Outro incidente, em março do mesmo ano, foi a Batalha do Jenipapo, no Piauí, que opôs o governador da capitania, João da Cunha Fidié, contra a população local. Nas batalhas em Oeiras, Parnaíba e Campo Maior, mais de 200 pessoas morreram. As tropas lusas chegaram a vencer os brasileiros, mas foram atacadas com força ao seguirem para Maranhão, o que levou Fidié e seus homens a se renderem, em 28 de julho.
No mês seguinte, em um episódio que ficou conhecido como “Adesão do Pará”, os exércitos de Dom Pedro rumaram para o Grão-Pará e subjugaram o governo local, que era abertamente pró-Lisboa. E em março de 1824, a então Província Cisplatina (atual República Oriental do Uruguai), cujo comandante era o português Álvaro da Costa, foi a última a aderir ao Brasil, após um cerco militar de vários dias contra sua capital, Montevidéu.

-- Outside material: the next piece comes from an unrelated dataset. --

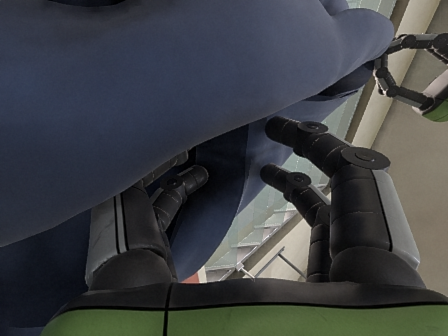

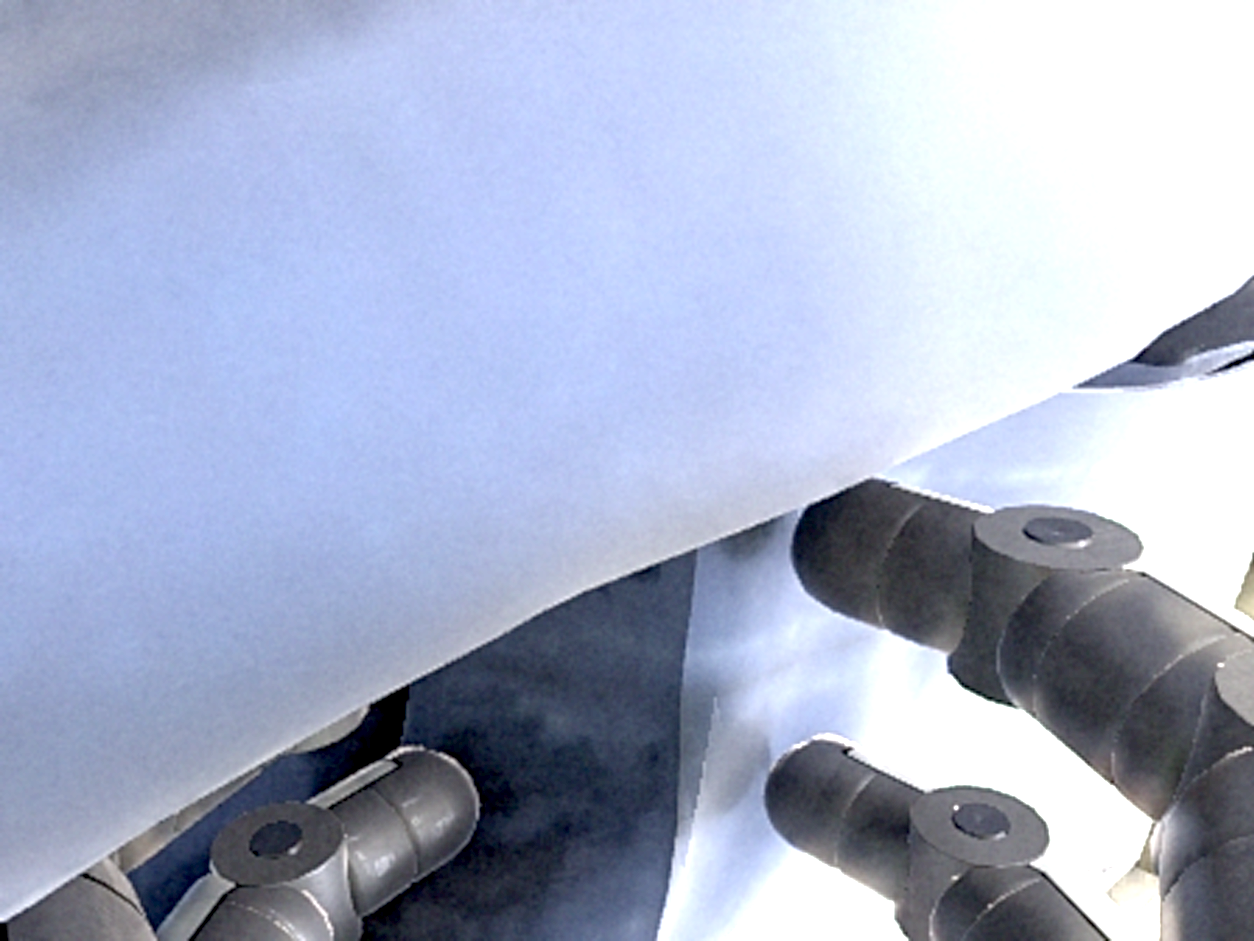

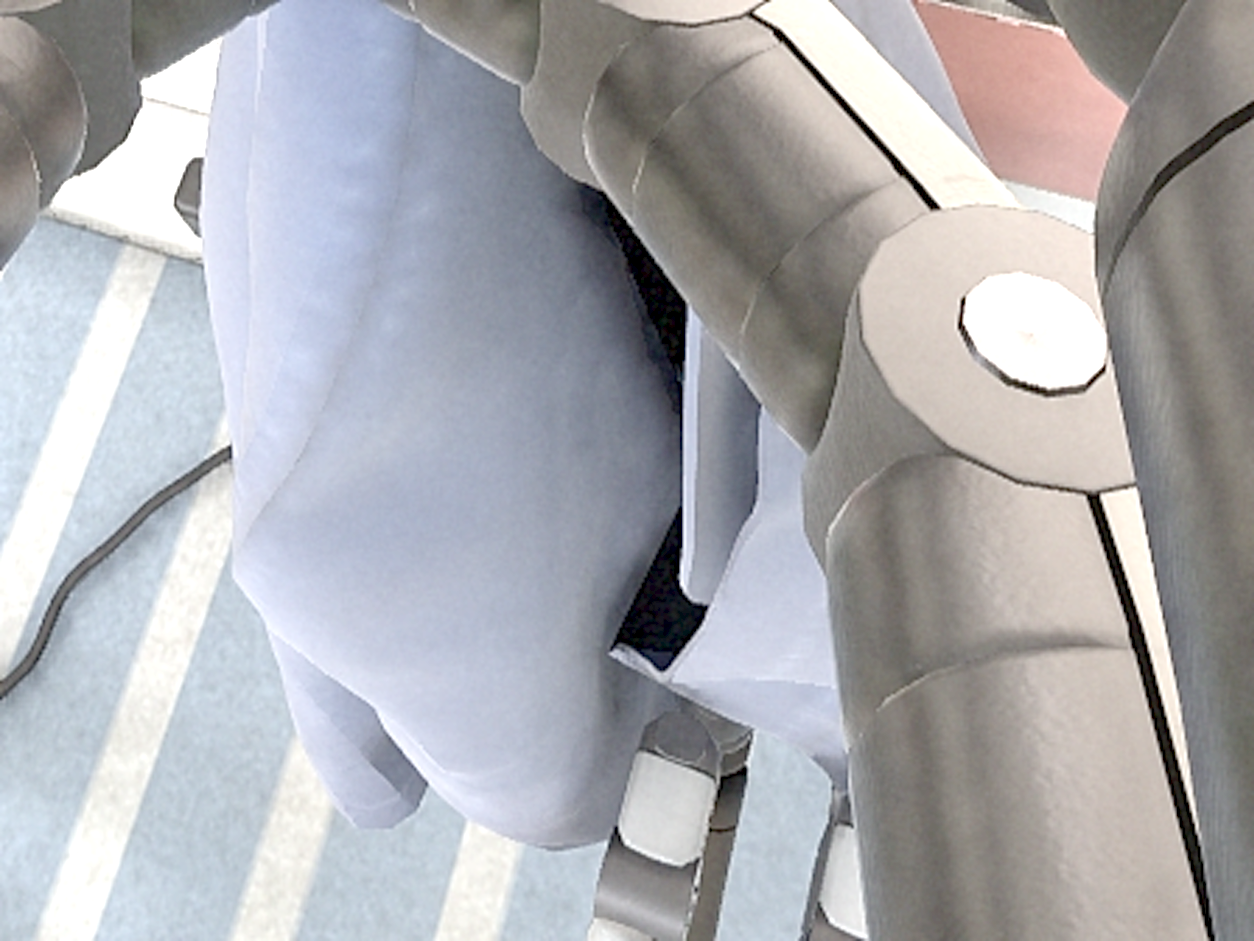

Portugal só reconheceu oficialmente a independência de sua ex-colônia em 1825, após a intermediação da Inglaterra e o pagamento de uma indenização de 2 milhões de libras esterlinas. A crise terminou, mas o processo de independência foi continuando ao longo da história, e as feridas entre Brasil e Portugal foram sendo curadas, transformando a relação em uma longa e duradoura amizade.